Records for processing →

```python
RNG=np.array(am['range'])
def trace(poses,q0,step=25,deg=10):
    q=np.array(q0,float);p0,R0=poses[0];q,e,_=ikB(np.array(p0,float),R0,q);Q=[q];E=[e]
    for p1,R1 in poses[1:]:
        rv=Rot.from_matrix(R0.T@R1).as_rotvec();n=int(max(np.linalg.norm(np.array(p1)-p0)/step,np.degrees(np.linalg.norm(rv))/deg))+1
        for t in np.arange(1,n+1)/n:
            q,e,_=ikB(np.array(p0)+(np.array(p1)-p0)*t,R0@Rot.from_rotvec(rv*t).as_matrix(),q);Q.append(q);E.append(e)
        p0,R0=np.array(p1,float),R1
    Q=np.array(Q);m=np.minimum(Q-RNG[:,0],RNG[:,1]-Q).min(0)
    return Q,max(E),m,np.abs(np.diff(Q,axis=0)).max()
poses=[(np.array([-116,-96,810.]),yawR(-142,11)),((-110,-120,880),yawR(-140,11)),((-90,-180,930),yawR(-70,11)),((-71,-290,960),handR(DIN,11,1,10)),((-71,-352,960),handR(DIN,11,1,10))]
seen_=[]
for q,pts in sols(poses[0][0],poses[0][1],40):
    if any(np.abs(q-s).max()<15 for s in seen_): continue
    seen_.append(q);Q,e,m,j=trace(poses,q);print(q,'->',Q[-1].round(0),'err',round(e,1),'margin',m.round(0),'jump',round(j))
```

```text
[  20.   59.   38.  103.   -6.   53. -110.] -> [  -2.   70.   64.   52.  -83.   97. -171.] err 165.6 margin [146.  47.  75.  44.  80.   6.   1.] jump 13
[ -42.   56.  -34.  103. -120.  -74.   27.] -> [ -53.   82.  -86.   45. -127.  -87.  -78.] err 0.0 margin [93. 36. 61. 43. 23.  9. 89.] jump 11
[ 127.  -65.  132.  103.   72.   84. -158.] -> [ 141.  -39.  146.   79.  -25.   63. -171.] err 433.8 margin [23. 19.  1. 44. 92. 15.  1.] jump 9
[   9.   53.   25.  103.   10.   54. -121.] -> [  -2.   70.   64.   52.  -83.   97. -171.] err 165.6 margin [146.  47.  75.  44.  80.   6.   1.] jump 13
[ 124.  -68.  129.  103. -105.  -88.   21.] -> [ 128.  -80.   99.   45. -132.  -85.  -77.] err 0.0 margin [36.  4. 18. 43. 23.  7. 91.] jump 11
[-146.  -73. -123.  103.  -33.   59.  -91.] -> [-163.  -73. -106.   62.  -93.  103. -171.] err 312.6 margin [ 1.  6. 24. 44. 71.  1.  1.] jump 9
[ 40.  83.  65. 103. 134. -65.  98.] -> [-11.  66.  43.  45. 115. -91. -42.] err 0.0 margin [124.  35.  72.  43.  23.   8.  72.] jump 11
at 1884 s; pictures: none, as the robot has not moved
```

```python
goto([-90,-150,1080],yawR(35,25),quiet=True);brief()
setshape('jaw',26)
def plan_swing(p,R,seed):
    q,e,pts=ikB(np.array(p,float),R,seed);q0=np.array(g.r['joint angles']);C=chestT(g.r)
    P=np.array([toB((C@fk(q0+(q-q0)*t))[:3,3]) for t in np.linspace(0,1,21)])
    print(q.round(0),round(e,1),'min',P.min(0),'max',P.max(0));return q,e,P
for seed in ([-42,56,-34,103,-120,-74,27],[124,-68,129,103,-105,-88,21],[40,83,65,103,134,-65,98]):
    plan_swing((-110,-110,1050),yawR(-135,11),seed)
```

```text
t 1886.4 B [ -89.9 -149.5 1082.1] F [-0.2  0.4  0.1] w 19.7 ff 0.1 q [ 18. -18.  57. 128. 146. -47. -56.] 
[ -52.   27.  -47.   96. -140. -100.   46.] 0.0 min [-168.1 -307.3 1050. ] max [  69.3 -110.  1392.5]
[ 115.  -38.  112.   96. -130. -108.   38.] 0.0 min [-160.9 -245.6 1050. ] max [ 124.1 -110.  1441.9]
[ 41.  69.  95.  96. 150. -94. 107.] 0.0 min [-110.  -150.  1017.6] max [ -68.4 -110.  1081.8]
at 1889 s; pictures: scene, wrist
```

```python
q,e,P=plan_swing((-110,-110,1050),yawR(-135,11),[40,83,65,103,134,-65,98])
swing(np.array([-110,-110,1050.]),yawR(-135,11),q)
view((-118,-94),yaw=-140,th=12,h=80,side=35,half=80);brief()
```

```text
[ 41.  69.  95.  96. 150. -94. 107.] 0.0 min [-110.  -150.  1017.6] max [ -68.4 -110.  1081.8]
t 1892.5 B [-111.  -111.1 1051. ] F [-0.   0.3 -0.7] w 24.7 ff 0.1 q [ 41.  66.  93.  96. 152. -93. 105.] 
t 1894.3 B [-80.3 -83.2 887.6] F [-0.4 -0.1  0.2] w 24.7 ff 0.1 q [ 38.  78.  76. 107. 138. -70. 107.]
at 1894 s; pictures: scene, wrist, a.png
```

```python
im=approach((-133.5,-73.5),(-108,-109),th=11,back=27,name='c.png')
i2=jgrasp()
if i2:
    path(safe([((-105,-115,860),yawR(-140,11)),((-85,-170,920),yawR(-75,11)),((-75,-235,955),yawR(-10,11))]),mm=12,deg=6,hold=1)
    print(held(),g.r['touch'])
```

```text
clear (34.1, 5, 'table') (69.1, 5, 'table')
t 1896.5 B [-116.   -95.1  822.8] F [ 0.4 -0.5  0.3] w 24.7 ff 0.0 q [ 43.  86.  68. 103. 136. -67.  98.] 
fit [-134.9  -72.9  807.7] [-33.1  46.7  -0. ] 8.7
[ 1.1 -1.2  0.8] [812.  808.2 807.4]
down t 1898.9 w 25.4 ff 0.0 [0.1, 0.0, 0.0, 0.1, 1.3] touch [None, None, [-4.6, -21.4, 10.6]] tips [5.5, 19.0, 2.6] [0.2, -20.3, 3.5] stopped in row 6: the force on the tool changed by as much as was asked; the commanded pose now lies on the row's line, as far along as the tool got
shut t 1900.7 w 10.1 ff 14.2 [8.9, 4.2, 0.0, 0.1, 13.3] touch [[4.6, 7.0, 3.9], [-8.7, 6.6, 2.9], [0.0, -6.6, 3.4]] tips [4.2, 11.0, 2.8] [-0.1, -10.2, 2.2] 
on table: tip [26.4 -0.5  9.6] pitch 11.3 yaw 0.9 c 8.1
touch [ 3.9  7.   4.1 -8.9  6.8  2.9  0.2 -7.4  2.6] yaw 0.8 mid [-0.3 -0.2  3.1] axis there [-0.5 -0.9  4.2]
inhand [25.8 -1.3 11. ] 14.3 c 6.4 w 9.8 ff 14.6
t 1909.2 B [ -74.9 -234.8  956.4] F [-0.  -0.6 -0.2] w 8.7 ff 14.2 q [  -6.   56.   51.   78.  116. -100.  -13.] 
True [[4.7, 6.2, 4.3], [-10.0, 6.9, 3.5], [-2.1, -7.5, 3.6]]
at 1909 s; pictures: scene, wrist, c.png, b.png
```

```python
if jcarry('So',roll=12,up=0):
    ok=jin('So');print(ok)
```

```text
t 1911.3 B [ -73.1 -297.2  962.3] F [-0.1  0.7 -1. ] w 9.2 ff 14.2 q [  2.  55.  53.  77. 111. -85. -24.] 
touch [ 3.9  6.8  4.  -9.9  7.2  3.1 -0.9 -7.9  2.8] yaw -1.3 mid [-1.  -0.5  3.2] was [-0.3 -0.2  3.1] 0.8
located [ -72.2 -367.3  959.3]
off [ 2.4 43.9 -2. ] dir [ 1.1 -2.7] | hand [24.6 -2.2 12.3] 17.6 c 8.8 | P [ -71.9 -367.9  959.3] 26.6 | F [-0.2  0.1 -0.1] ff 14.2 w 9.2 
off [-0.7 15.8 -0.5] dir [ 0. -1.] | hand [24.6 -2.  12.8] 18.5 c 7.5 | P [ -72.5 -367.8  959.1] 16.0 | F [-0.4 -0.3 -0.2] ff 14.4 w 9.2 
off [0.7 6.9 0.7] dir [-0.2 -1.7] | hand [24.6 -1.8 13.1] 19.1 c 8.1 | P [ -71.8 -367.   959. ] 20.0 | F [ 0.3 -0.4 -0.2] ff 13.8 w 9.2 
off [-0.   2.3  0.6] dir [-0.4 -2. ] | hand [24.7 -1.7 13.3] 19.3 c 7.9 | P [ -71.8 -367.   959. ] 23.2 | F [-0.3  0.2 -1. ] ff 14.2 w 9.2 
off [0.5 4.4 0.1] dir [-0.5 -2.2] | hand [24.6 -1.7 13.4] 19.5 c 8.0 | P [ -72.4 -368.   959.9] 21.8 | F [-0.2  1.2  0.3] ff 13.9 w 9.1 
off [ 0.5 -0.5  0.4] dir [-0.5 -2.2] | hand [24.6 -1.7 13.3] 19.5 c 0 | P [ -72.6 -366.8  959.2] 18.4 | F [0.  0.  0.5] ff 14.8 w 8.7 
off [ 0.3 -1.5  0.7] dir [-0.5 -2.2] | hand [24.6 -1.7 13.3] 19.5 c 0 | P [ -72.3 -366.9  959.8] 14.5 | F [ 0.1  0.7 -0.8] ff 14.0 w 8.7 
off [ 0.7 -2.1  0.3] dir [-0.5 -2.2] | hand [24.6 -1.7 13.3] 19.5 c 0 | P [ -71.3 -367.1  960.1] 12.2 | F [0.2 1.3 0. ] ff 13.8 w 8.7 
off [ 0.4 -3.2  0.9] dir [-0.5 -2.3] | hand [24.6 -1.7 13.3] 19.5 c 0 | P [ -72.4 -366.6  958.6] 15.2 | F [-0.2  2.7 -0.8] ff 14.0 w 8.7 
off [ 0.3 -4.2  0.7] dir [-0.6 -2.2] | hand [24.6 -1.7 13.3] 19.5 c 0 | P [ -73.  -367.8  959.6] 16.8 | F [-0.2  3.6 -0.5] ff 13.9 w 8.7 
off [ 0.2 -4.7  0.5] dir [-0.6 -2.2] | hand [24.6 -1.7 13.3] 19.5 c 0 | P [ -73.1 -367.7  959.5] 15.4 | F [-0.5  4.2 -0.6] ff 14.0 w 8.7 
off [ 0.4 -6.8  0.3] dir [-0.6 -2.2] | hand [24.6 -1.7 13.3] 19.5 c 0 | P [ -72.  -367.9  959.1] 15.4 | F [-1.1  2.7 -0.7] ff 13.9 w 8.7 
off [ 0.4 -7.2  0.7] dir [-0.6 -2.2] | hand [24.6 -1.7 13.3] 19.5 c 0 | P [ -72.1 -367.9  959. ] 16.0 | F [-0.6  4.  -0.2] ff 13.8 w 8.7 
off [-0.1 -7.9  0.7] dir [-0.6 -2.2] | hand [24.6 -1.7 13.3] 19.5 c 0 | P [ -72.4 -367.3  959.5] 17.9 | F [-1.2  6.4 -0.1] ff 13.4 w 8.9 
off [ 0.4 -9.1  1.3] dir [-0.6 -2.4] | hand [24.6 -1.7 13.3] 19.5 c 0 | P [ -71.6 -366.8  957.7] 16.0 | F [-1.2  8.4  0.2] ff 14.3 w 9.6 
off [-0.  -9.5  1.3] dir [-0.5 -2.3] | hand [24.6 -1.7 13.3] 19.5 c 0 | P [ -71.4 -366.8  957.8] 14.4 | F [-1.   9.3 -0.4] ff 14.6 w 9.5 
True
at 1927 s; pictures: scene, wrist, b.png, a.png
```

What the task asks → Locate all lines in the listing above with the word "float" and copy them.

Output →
    q=np.array(q0,float);p0,R0=poses[0];q,e,_=ikB(np.array(p0,float),R0,q);Q=[q];E=[e]
        p0,R0=np.array(p1,float),R1
    q,e,pts=ikB(np.array(p,float),R,seed);q0=np.array(g.r['joint angles']);C=chestT(g.r)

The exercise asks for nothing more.